We had settled on our complete vision for the product quite early on in the weekend but one of our main challenges came in the form of breaking down what the minimum viable product would look like. In the end, we were able to distil our project to a single focus (improving health) and a single character (Billy T. the koala) and a few different interactions that we could prototype. Our goal for the weekend was to build something that could be used for user testing and in particular, to test the assumptions made in our business model canvas.

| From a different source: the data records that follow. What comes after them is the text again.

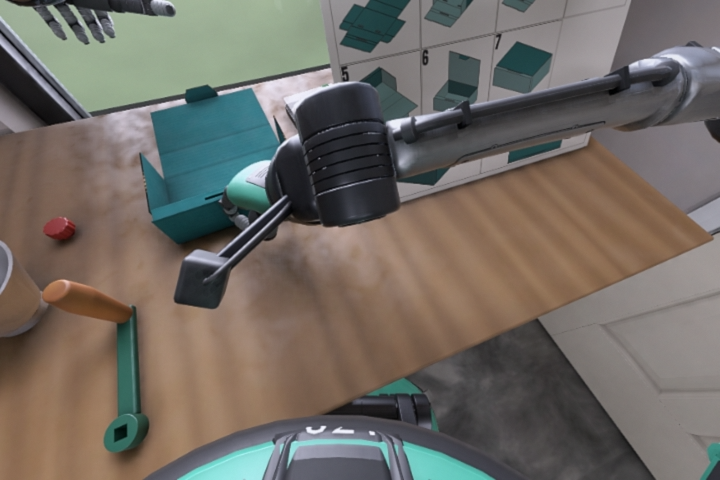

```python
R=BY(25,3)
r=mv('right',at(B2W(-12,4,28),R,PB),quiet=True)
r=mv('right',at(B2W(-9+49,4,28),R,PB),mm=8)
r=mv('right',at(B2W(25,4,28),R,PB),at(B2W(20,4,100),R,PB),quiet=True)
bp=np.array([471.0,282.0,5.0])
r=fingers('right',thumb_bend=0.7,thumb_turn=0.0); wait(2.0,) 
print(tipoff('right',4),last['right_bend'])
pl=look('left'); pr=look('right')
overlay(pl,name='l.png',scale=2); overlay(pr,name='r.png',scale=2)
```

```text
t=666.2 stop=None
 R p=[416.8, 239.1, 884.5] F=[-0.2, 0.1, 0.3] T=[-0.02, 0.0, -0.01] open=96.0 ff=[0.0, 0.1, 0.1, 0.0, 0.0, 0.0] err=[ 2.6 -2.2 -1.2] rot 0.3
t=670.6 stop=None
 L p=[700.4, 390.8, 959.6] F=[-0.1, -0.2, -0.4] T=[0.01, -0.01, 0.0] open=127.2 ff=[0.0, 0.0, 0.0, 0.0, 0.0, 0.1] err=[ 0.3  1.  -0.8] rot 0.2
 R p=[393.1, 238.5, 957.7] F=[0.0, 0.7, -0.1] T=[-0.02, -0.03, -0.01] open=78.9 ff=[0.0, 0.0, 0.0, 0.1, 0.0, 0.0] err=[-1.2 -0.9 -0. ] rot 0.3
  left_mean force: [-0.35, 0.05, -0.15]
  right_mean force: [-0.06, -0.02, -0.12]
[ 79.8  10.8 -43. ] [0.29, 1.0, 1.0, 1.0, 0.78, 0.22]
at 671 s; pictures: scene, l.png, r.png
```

Our biggest assumption, is that we're assuming that people can experience extra motivation as a result of interactions with a fun and friendly character, even if that character is virtual and exists on a screen. Customer interviews conducted during the weekend have been encouraging, but until we're able to put our MVP in front of real customers, we won't be able to really put this assumption through its paces. This was another challenge we ran into during the weekend, we were able to iterate on our business model canvas using online research, but we weren't able to spend as much time on actually interviewing potential customers or demonstrating our app prototype to them as we would have liked.

What we learned

We haven't done a lot of Android app development and in particular, we haven't really built anything that's as reliant on timely notifications and events as this project required. As a result, we were able to learn a heap about reactive programming and managing data and events during the weekend. We're really happy with how that component of the project came together and we've built a base that can be extended to add extra characters, and which also has the potential to include a more intelligent back-end in the future (particularly including integration with third party APIs like FitBit, HealthKit, etc. which we didn't have time to tackle during this competition).

We also spent some time figuring out workflows for bringing artwork into our app from Illustrator, quickly prototyping user interface and dialogue ideas and built a repeatable process for both. As our plan has always been to add additional characters later on (and this is an important part of the business model), we wanted to create a system that was modular and would allow us to drop in new art and dialogue for new characters and push them as an update easily.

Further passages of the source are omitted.